The annualized ROE and ROA were 1.74% and 0.12%, respectively, for the six months ended December 31, 2008 as compared to 4.01% and 0.29%, respectively, for the six months ended December 31, 2007. The decreases in the returns on average equity and average assets were primarily due to lower net income for six months ended December 31, 2008.
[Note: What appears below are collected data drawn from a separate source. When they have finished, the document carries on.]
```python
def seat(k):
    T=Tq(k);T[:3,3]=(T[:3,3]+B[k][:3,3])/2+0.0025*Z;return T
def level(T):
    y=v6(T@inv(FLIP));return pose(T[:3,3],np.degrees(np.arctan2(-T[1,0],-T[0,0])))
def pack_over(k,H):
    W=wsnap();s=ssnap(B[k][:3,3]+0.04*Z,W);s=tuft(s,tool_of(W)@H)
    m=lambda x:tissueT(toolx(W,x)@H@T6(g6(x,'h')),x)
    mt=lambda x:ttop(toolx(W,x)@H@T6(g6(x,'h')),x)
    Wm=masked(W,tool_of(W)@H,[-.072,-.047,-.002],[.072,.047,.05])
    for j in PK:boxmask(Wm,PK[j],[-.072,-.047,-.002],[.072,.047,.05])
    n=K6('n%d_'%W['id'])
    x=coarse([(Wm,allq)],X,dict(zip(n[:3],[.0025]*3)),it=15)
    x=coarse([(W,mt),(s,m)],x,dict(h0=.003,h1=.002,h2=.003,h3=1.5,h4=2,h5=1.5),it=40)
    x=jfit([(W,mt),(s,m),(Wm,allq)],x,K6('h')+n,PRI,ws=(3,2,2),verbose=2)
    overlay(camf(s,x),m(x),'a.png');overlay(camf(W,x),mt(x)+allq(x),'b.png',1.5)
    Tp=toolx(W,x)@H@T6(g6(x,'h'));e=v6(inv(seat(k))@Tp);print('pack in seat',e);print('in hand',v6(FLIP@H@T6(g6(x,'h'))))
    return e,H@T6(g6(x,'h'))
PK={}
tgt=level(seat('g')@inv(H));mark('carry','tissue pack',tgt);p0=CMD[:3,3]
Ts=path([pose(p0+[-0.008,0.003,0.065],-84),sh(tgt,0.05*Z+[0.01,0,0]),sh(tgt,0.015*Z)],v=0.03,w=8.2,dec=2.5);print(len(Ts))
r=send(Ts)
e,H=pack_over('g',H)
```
Net Interest and Dividend Income
Net interest and dividend income for the three months ended December 31, 2008 increased to $4,226,645, as compared to $3,569,294 for the same period in 2007. The increase in net interest and dividend income of $657,351, or 18%, was primarily due to a 33 basis point increase in net interest margin, on a tax equivalent basis, and an increase in average earning assets of $28,735,813, or 5%, for the quarter ended December 31, 2008 as compared to the quarter ended December 31, 2007. The increase in average earning assets was primarily due to an increase in average available-for-sale securities of $36,181,833, or 32%, from the purchase of mortgage-backed securities combined with an increase in average interest-bearing deposits and regulatory stock of $814,033, or 9%, partially offset by a decrease in average loans of $8,260,053, or 2%. Average loans as a percentage of average earning assets was 72% and 77% for quarters ended December 31, 2008 and 2007, respectively. Our net interest margin, on a tax equivalent basis, was 2.99% and 2.66% for the quarters ended December 31, 2008 and 2007, respectively. Our net interest spread, on a tax equivalent basis, for the three months ended December 31, 2008 was 2.82%, an increase of 43 basis points from 2.39% for the same period a year ago. Comparing the three months ended December 31, 2008 and 2007, the yields on interest earning assets decreased 64 basis points and the cost of interest-bearing liabilities decreased 107 basis points. Having a liability sensitive balance sheet, where interest-bearing liabilities reprice more quickly than interest-bearing assets, our cost of funds has decreased as certificate of deposits rolled over at maturity with lower interest rates and non-maturing, interest-bearing deposit accounts were decreased generally following the 400 basis point decrease in federal funds rate from December 31, 2007 to December 31, 2008. The decreases in our yield on earning assets reflects the decreased yields on loans with prime rate based interest rates which also decreased 400 basis points over the twelve months ended December 31, 2008, decrease in yields on regulatory stock and interest- bearing deposits.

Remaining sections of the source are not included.